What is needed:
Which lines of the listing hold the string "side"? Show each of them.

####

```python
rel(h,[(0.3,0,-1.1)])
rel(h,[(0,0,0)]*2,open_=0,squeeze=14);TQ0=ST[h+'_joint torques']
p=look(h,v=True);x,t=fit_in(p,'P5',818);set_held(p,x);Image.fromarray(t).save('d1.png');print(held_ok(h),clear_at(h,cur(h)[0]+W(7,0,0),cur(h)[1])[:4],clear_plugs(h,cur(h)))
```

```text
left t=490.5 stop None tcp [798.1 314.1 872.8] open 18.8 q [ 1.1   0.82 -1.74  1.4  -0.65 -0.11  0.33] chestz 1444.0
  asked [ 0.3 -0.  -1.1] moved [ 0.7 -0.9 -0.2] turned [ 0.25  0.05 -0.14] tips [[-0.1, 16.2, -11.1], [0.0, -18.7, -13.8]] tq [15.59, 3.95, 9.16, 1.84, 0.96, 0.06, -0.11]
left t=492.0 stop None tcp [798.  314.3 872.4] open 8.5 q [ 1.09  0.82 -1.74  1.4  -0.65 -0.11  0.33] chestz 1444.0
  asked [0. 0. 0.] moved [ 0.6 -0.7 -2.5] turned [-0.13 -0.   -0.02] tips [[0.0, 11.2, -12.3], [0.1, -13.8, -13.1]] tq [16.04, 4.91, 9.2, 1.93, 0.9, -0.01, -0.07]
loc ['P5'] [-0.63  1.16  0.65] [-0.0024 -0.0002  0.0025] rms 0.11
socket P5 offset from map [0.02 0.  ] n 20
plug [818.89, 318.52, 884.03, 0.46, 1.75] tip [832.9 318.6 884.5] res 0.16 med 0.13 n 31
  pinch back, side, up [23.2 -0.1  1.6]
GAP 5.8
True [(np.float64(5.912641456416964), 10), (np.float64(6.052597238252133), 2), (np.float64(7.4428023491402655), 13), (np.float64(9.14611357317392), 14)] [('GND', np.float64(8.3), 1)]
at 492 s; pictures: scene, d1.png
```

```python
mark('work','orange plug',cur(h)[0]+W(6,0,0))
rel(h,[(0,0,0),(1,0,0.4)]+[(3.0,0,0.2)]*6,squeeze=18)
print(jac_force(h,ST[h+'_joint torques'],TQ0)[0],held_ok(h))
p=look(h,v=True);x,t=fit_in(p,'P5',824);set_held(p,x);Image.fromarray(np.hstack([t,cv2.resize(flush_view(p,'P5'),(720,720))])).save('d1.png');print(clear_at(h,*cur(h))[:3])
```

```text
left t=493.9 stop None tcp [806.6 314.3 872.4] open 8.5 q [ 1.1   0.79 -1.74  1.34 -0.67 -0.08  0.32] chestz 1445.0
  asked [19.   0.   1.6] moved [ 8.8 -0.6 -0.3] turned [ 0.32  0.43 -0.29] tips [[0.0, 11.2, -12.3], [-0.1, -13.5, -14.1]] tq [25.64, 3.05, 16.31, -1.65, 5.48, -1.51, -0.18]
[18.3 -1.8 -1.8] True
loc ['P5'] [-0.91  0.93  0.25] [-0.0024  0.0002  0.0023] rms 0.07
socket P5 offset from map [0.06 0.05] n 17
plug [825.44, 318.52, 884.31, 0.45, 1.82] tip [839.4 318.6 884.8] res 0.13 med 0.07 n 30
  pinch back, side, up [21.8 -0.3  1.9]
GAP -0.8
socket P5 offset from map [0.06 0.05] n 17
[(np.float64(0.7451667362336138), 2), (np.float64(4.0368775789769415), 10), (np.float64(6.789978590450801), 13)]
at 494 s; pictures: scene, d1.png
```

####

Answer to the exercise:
  pinch back, side, up [23.2 -0.1  1.6]
  pinch back, side, up [21.8 -0.3  1.9]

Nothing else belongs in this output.